Bentick reflected that apparently he was not the only one to fall victim to the Telecopter’s emanations. Others beside himself were sensitive to the waves and echoes it sent our invisibly.
“Maybe you’re right,” he grunted. “The trouble is that we’re all getting jittery, which is quite absurd.”
“You should know!” said the man. “I’ve only been here long enough to get a feeling about it. That’s bad enough.”
Bentick made no reply. He was worried and couldn’t hide the fact, but he did not wish to give any information away to a stranger.
He frowned, shrugged, and turned on his heel, making for one of the other vacant rooms on the ground floor. From the look of its furniture it was nominally a dining room, he guessed, but since he and Nargan had been in the house they had only sat down at the table once, and that on arrival.

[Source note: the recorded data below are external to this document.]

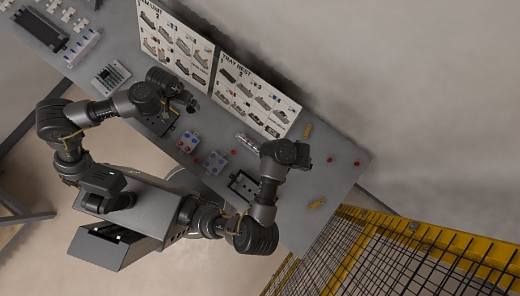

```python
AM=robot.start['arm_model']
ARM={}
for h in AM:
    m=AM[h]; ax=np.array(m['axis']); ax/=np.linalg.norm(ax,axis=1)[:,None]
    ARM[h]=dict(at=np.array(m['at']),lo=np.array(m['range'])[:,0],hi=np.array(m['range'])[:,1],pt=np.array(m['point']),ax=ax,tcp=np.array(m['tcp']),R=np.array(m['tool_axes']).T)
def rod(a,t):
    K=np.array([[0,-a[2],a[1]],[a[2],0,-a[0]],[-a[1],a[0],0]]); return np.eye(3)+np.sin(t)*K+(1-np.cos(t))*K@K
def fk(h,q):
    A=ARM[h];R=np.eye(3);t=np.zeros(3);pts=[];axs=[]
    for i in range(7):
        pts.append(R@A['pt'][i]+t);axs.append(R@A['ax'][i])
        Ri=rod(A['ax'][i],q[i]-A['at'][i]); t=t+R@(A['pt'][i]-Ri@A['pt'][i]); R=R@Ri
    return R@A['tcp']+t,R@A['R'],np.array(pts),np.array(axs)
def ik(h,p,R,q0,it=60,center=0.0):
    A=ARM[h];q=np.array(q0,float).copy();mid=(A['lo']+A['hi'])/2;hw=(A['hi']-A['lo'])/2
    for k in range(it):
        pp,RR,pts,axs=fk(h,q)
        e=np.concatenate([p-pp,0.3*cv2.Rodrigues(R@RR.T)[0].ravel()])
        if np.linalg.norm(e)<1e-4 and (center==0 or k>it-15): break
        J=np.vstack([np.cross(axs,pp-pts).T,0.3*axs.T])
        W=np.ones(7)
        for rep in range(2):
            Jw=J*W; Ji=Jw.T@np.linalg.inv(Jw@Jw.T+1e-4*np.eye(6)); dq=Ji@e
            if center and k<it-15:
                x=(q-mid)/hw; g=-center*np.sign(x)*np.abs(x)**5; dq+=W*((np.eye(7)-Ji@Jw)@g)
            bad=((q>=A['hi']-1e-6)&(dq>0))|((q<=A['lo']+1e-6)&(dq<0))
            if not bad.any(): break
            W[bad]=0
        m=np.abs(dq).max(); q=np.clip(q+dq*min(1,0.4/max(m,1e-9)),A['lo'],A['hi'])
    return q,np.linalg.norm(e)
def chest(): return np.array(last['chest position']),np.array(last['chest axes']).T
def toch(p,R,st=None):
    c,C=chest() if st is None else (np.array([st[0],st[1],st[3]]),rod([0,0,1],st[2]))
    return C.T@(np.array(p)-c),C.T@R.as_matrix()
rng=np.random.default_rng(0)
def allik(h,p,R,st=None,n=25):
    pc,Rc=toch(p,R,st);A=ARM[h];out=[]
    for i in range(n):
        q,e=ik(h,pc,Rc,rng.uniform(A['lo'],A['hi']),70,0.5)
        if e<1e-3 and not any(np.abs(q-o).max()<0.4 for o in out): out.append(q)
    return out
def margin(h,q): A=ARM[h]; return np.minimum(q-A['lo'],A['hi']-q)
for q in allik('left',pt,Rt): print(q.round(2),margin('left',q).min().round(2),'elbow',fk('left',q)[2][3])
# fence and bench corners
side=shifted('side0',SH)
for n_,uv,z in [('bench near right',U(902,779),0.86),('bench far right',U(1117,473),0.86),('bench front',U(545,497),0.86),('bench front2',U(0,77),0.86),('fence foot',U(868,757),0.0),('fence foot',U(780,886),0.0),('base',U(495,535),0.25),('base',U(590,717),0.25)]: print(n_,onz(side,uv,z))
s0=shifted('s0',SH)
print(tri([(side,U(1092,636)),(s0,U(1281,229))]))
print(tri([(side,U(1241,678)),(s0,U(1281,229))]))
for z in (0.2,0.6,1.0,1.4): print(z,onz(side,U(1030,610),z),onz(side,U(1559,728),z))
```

Now it provided a haven for Bentick where he could be alone with his thoughts and the mental disturbance they caused. He tried to analyse them but failed in reaching any definite conclusion. All that was plain was the fact that before long the Telecopter would wreak some havoc of a fateful nature. What exactly would happen was hidden as yet, but Bentick felt positive that Dale and Nargan and himself, with possibly Carol as well, would be involved.